It is important to specify that among the sequences coding for streptothricin acetyltransferase, the sequences chosen from among a) the sat1, sat2 and sat3 genes, b) the DNA sequences which hybridize with said genes and which encode
for a protein with SAT activity, and c) the DNA sequences that are obtained by degeneration from
sequences a) and b) and which encode a protein having a
SAT activity.

The sequence of sat3 is represented in FIG.
The satl sequence is found in particular in Heim et al, 1989,
The sequence of sat2 is shown in particular in Tietze and Brevet, 1990.

The DNA-SAT sequences are placed under the control of at least one functional promoter in the transformed cell, the use of such promoters will be the subject of examples, these are nevertheless elements which are known to the patient. skilled in the art for eukaryotic cells, whether they be animal cells or plant cells
It is also possible to provide processes implementing transposons.

 The present invention is, in particular, intended to be applied to plant cells, which is why the vectors used are more particularly vectors derived from Agrobactenum, in particular derived from A. tumefaciens or A. rhizogenes, also being a technology known to those skilled in the art.

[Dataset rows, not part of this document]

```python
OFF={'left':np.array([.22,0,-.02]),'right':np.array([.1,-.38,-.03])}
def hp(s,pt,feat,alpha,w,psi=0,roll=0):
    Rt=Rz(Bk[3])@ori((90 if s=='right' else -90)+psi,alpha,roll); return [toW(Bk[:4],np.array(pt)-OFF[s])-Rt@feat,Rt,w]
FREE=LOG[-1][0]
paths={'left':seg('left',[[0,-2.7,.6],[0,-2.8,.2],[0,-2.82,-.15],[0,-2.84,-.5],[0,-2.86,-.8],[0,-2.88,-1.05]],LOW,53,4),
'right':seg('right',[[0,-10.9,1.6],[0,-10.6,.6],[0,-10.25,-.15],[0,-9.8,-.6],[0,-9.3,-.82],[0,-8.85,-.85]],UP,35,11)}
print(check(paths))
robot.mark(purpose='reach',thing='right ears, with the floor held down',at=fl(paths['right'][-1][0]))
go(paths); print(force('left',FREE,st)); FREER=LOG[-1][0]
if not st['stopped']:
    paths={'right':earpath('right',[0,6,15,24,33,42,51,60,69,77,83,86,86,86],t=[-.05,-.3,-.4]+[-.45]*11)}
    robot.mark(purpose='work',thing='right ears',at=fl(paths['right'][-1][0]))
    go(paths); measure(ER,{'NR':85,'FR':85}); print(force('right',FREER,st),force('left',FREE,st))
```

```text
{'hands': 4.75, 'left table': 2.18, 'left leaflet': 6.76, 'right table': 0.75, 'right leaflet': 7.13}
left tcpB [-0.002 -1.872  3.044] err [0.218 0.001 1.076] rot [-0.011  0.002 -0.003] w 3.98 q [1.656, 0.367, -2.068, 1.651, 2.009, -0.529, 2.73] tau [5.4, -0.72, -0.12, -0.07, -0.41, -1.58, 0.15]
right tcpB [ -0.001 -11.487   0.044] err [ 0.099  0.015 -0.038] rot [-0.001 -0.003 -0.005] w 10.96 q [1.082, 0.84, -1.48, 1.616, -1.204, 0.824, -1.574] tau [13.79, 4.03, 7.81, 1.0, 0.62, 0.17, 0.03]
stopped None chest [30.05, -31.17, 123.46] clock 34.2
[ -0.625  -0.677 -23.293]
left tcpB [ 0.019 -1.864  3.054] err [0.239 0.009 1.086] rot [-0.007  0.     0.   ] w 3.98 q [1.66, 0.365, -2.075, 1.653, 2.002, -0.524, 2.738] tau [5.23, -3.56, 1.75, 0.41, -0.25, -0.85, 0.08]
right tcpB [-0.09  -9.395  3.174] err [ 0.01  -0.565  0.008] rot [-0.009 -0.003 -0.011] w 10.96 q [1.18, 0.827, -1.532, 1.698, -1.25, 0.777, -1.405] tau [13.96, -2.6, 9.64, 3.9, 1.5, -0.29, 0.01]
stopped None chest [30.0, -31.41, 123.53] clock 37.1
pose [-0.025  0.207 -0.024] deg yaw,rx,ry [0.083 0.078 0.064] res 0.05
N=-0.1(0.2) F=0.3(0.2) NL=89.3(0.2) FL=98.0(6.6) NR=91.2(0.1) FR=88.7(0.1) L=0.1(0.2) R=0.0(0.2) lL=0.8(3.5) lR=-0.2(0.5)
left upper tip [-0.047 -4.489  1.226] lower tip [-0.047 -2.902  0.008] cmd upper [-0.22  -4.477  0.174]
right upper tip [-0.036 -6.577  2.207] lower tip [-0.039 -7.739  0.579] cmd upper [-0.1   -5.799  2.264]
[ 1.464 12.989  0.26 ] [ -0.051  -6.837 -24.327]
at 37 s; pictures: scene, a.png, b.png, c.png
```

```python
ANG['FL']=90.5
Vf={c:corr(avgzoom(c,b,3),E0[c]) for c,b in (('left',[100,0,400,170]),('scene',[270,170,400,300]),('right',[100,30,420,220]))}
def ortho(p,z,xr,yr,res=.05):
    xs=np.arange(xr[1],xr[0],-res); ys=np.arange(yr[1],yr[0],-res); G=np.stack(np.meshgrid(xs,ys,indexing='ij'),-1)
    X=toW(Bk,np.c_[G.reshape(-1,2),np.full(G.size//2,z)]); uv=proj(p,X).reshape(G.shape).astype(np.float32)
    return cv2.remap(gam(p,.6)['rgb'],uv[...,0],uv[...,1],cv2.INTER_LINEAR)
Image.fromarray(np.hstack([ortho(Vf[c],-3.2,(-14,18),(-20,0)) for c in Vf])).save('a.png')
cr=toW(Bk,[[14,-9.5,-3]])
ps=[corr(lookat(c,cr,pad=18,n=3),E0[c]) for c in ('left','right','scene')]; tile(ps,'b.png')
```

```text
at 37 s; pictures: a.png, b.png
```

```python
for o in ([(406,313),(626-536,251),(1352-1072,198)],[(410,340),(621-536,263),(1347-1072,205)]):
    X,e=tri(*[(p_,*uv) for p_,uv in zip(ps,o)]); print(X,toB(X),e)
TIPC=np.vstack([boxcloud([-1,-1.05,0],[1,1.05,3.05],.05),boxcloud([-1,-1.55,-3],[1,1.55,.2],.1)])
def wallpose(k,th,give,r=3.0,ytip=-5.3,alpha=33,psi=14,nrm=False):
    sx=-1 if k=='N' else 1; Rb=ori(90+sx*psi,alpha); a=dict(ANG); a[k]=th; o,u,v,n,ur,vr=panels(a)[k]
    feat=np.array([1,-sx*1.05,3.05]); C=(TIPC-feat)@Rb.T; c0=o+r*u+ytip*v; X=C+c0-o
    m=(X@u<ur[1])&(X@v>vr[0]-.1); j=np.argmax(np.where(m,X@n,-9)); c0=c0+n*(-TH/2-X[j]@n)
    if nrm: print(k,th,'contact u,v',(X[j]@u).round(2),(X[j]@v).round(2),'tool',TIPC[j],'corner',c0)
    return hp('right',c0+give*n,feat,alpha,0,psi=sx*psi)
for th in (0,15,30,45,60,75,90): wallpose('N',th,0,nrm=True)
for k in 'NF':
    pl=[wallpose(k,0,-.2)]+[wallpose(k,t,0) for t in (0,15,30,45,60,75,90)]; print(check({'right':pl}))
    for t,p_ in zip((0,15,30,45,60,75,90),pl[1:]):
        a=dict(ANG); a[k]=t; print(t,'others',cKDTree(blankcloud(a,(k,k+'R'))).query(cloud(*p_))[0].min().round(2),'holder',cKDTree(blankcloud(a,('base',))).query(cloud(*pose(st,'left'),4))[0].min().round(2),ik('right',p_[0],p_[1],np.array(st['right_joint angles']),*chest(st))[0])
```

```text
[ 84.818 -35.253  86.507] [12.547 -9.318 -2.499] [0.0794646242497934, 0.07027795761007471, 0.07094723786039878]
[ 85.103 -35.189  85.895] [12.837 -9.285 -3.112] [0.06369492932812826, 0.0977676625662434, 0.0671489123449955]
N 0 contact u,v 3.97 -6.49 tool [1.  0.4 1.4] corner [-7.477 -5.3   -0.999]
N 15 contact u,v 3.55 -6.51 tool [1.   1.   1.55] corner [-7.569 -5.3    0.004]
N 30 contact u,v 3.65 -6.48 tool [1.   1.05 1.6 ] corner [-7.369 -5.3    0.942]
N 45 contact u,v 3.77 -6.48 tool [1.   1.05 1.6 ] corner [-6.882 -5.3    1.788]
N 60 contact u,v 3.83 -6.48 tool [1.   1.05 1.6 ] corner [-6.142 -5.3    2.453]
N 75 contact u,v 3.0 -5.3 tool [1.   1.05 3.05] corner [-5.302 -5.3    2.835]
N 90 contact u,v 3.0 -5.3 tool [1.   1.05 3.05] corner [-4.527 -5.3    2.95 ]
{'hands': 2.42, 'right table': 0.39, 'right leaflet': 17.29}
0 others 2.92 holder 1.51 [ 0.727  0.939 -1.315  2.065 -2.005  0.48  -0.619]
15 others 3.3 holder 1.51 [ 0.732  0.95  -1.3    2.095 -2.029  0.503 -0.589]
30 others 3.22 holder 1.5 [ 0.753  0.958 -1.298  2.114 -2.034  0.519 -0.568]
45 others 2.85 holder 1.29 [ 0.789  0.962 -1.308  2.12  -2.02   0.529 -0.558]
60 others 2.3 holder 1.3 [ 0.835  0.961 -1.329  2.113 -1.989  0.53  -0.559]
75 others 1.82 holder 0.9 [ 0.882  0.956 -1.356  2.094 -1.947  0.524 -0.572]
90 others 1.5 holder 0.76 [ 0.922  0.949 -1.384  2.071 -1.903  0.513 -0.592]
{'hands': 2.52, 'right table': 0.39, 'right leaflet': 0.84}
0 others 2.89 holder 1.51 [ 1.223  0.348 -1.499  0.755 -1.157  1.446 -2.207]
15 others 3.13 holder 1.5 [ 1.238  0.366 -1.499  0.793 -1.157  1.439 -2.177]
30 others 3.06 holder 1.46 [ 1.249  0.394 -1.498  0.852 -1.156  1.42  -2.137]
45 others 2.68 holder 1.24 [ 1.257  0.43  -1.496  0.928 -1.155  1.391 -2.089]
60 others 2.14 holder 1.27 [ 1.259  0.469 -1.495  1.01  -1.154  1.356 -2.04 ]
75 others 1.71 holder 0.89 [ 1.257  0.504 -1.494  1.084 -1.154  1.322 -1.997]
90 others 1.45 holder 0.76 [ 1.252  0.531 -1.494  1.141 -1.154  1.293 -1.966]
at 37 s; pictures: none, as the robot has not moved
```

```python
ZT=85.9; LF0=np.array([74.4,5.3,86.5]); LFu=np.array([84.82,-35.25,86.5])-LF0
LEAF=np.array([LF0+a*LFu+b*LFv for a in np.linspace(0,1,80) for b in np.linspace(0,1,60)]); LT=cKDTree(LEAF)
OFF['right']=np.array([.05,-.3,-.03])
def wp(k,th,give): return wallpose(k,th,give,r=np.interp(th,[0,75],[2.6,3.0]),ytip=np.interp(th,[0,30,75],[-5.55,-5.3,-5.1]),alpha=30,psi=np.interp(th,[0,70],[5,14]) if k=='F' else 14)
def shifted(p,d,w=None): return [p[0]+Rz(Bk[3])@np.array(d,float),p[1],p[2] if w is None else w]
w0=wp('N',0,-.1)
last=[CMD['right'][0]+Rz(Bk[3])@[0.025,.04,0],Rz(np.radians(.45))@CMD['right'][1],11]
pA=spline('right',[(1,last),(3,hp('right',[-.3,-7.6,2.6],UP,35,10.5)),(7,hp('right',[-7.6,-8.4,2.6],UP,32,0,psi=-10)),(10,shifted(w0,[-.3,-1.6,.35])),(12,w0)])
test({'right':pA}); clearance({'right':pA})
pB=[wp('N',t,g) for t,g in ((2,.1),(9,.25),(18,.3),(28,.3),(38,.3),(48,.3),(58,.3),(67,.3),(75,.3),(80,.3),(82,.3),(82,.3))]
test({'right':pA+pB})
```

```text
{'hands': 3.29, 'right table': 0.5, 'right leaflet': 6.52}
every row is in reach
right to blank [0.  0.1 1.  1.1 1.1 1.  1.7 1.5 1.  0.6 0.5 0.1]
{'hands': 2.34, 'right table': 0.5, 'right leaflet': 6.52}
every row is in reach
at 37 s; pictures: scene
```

 The present invention also relates to the use of the genes coding for these streptothricin acetyl transferases as selective markers of transformed eukaryotic cells, isolated or not, differentiated or otherwise, for example, in the form of a cell suspension, of cell aggregates. , embryos, tissues or plants.

However, it is understood that the expression of streptothricin acetyltransferase is only one element of selection, that in most cases the genetic construct used for the transformation will furthermore comprise a set of DNA sequences. allowing the transformed cell and the transformed tissues, organs or transformed plants to express a character of interest, particularly in the case of plant cells, a character of agronomic interest.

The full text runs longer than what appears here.